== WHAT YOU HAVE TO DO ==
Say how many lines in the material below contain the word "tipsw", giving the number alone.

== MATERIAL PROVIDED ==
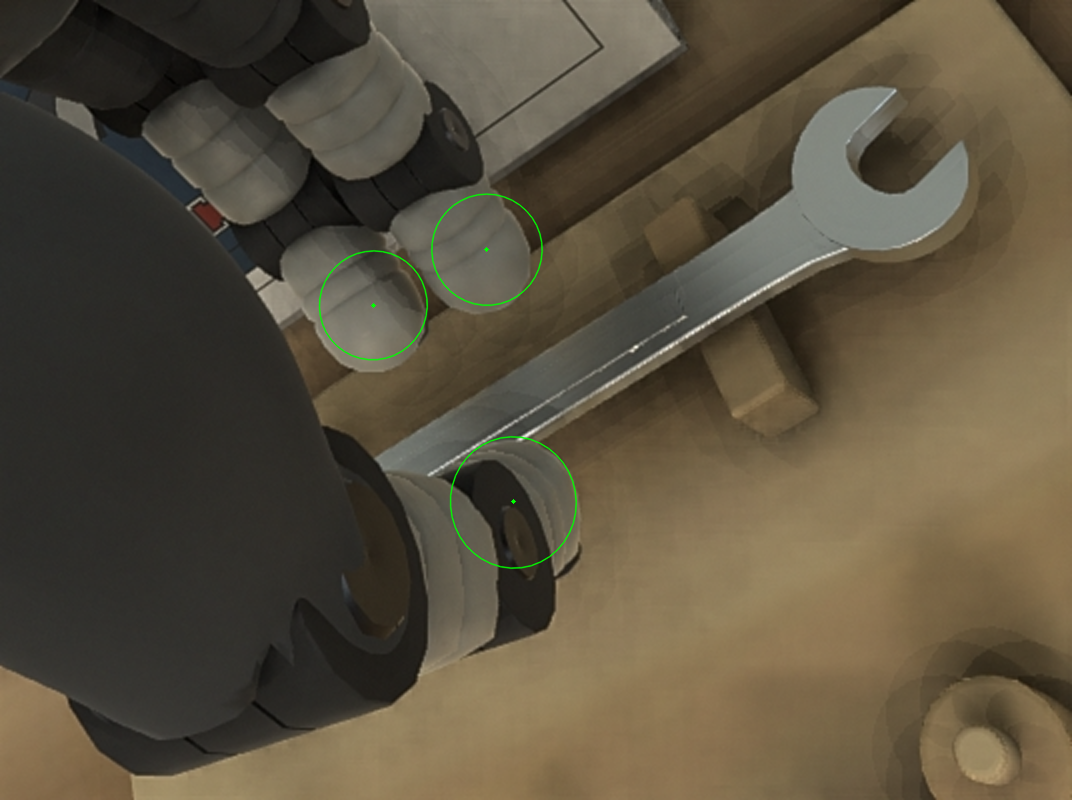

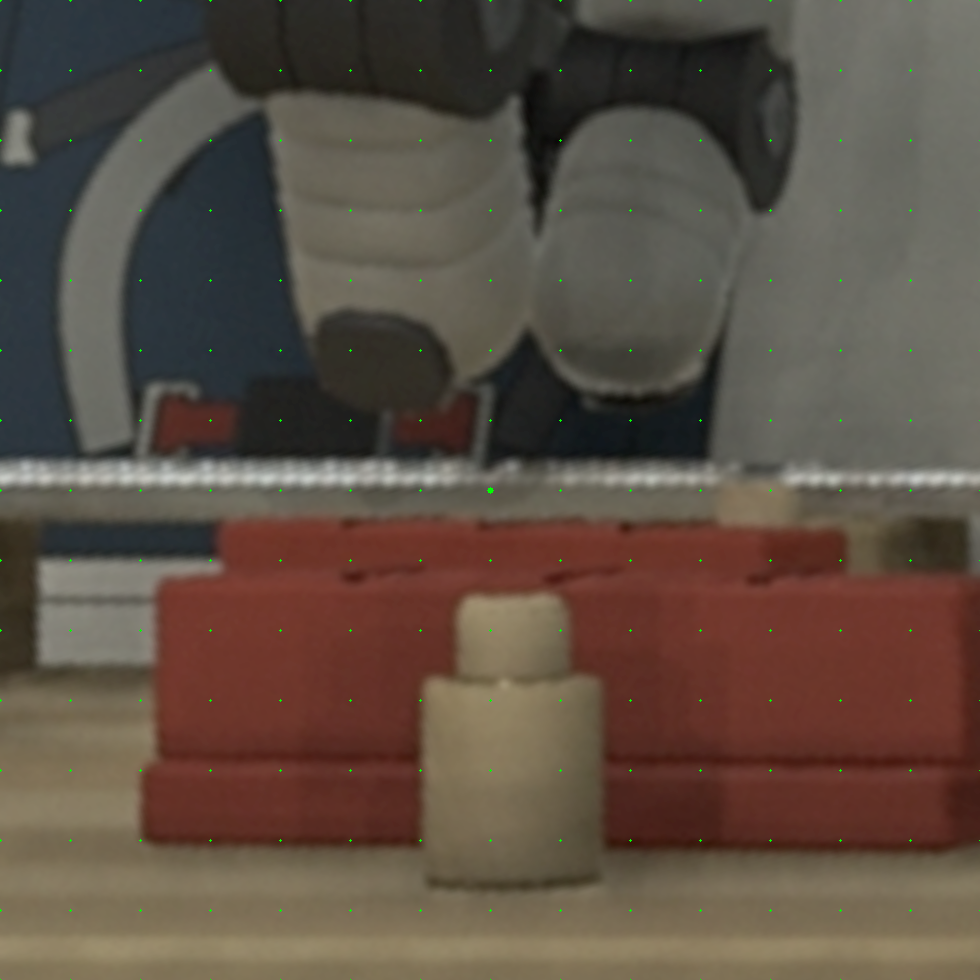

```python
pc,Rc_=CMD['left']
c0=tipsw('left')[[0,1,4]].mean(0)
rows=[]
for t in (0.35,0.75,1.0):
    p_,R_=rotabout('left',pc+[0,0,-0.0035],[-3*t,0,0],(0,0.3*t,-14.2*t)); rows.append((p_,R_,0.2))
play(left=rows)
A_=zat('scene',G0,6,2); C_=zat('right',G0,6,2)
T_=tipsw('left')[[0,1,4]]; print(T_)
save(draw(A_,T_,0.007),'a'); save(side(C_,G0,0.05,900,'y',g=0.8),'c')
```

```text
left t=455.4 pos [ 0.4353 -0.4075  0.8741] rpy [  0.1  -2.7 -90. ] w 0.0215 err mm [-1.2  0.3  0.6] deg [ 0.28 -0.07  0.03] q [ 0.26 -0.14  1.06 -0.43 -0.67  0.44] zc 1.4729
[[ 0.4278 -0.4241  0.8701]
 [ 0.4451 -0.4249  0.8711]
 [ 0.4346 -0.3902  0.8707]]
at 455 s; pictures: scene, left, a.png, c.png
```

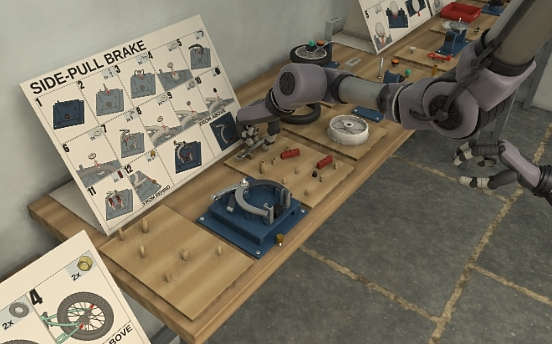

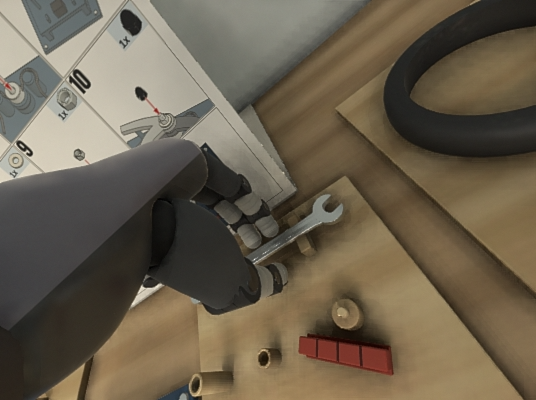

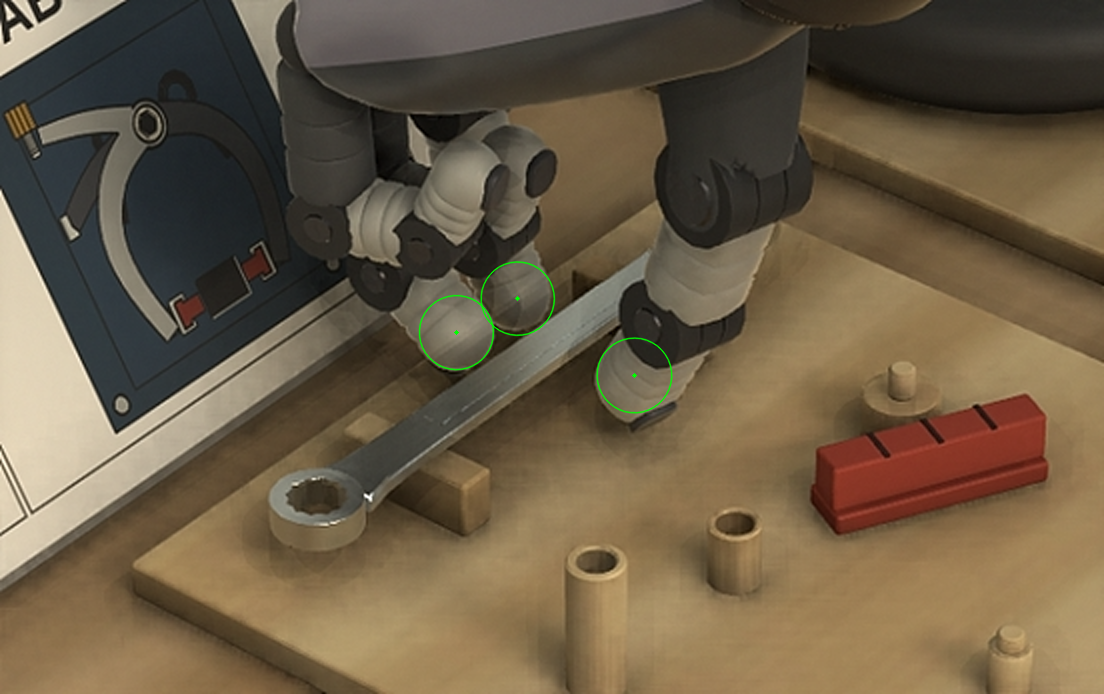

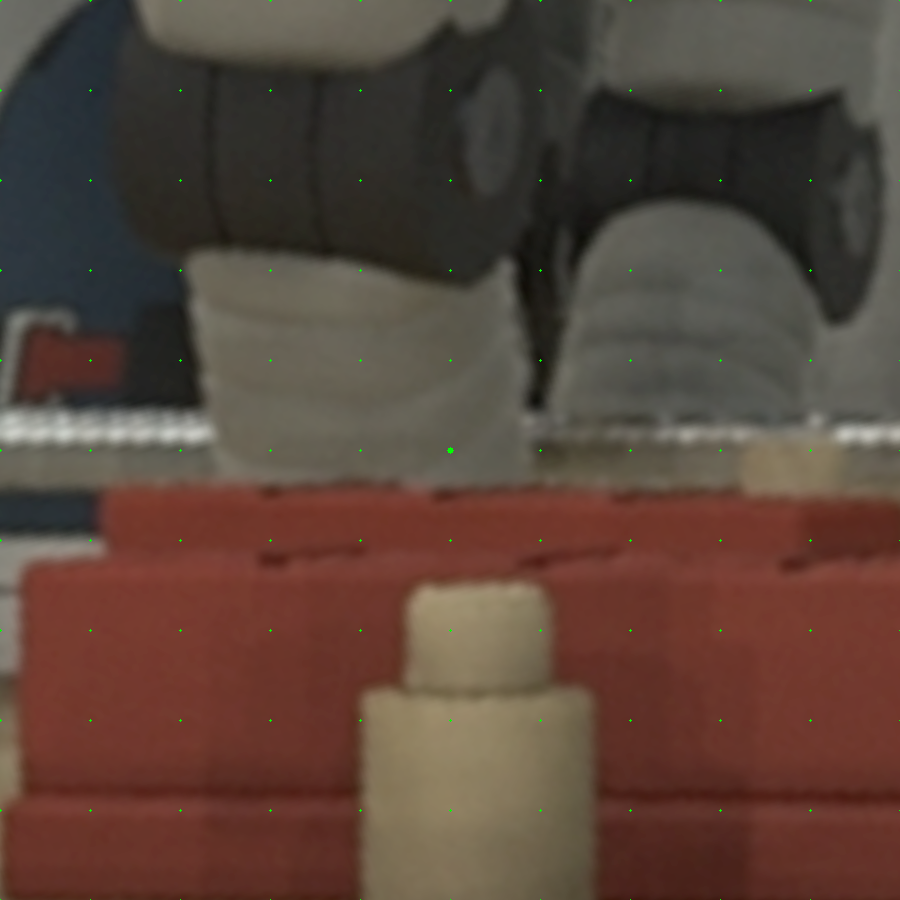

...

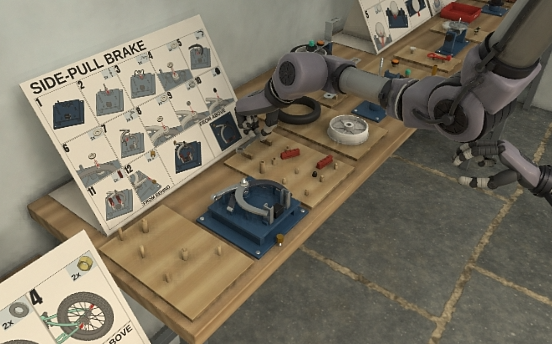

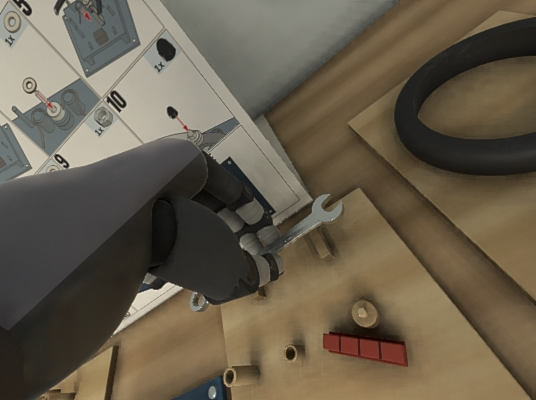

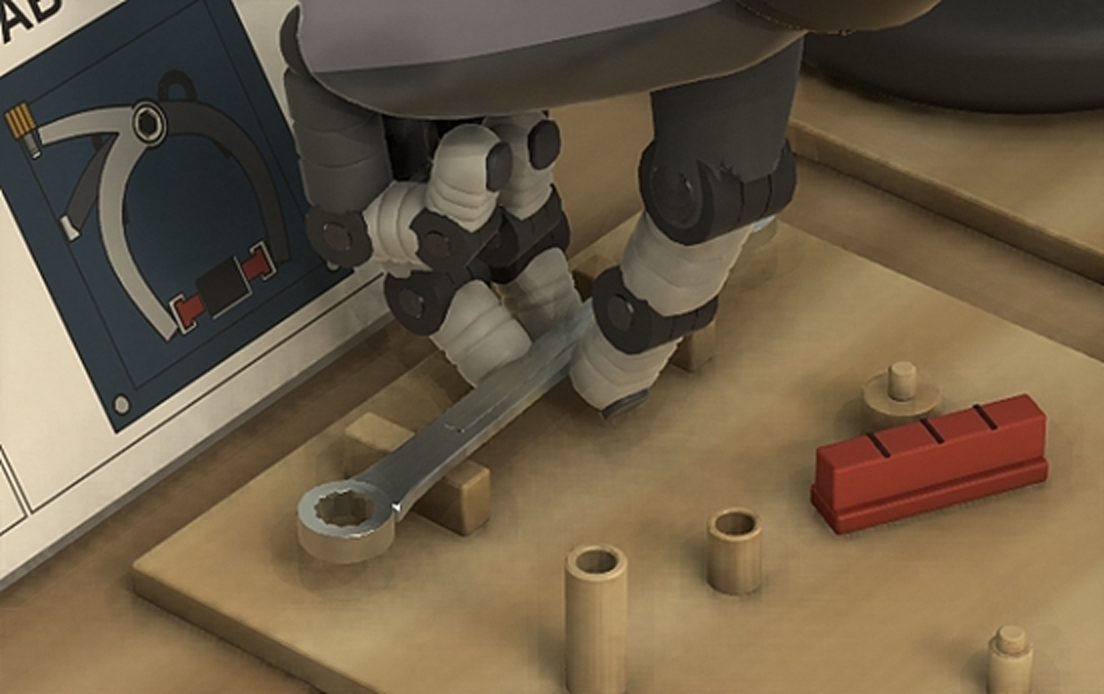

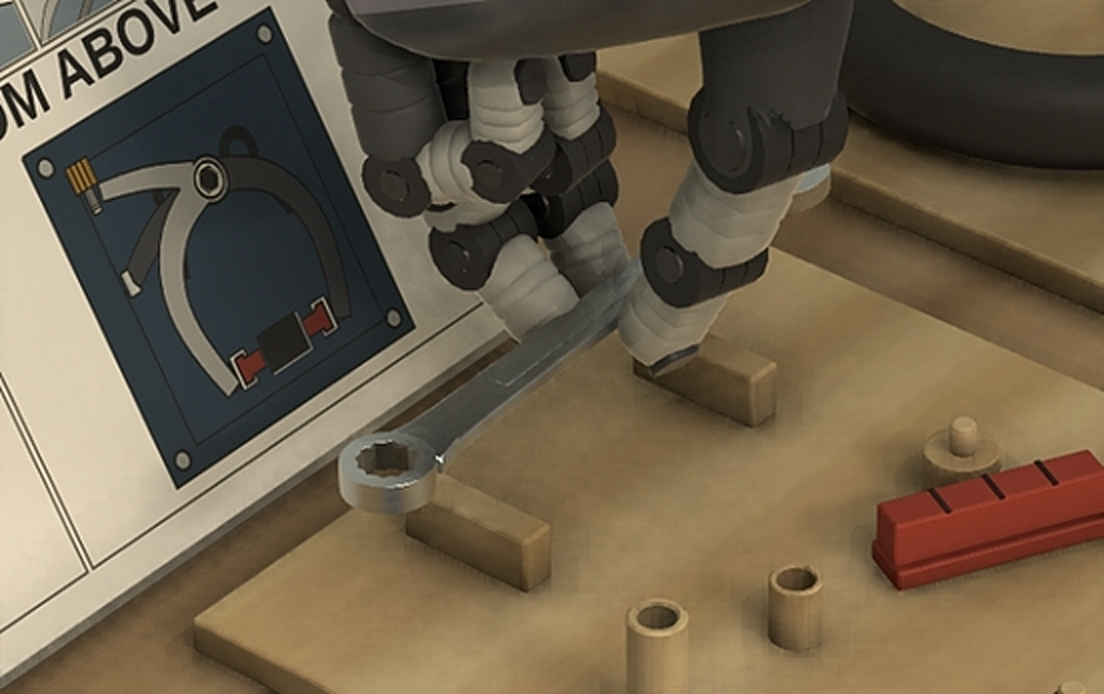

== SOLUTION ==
2